PRCs form the “front line in this battle,” Carol Everett told BP in a phone interview. “I would really like to see the Baptist church come to the forefront and every church get involved with a pregnancy resource center. That doesn’t mean they have to start one. They can get involved with their local one, and then they can have volunteers in there that serve as local missionaries. It’s a wonderful place for us to act as missionaries without going to a foreign mission field.”
The Heidi Group, which Everett founded in 1995, is working to open PRCs in unserved locations, such as the 21 counties in central and west Texas without one, said Everett, a member of a Southern Baptist church.
PRCs in Texas have already experienced what ministry will be like when abortion is prohibited during much of pregnancy. The state’s ban on abortion when a preborn child’s heartbeat can be detected – which can be as early as five to six weeks into pregnancy – took effect in September 2021.
That ban produced an increase of 50 percent “in girls and women walking through the doors of our pregnancy centers in Texas, almost across the board” and eventually up to 90 percent in some cities, Everett told BP. Now that Roe has been reversed and “people start thinking that [abortion is] wrong, we expect another rush,” she said.
One way Southern Baptists have supported the work of PRCs is through the Psalm 139 Project, the ERLC’s ministry to help provide ultrasound technology to pregnancy centers and train staff members in its use.
The ERLC has nearly reached its goal of 50 ultrasound placements between December 2020 and January 2023, which would have been the 50th anniversary of the Roe ruling had it not been overturned. The Psalm 139 Project has 49 machines placed or committed to be placed by January and funding for machines to surpass that goal. Since 2004, Psalm 139 has helped place ultrasound equipment at centers in 16 states and one other country, Northern Ireland.
Lisa Cathcart, executive director of the Pregnancy Care Center (PCC) in Old Hickory, Tenn., for more than 13 years, told BP advocating for and financially supporting PRCs is a way churches can conduct pro-life ministry.
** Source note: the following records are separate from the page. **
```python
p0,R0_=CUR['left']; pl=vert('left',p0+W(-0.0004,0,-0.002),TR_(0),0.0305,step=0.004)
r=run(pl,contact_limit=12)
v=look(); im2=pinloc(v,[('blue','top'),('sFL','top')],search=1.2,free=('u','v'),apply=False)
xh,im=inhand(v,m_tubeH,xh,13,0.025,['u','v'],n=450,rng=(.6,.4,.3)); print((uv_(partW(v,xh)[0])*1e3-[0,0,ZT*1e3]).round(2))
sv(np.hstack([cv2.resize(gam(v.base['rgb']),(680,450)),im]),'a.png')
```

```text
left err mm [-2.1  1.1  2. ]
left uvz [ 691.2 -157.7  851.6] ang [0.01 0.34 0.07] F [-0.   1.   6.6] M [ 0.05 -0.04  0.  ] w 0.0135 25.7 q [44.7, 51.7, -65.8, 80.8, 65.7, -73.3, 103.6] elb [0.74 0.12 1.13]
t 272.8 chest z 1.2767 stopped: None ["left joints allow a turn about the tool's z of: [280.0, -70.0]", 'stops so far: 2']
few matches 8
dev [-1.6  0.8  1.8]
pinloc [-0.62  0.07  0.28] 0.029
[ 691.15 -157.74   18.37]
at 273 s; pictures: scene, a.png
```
Other ways churches can be pro-life in a post-Roe era, Cathcart said, include:
- Teaching a “whole-life, pro-life view of human dignity” to their members.
- Ministering in a Gospel-based way to the congregation, which includes post-abortive women and men.
PCC has “always worked for the dignity and welfare of BOTH [mother and child], and our work starts with her – the woman who needs compassion, hope and practical help to consider alternatives to abortion,” Cathcart said in a written statement after Roe was overturned. “Our work will continue, even increase, and we are prepared to meet this moment.”
Pro-life ministry also includes Christian families welcoming children born to vulnerable women into their homes in a post-Roe world, pro-life advocates say. Newell testified before committees of lawmakers in both Alabama houses in support of legislation to prohibit abortion.
In both chambers, Newell said, Democrats on the committees asked him, “If we ban abortion in our state, there will be more kids in foster care and there will be more kids that need to be adopted. Are there enough families?”
“And I unequivocally looked them in the face and I said, ‘If you take this bold step and you dignify life, we will be ready and there will be families for these children.’ And I wholeheartedly believe it.”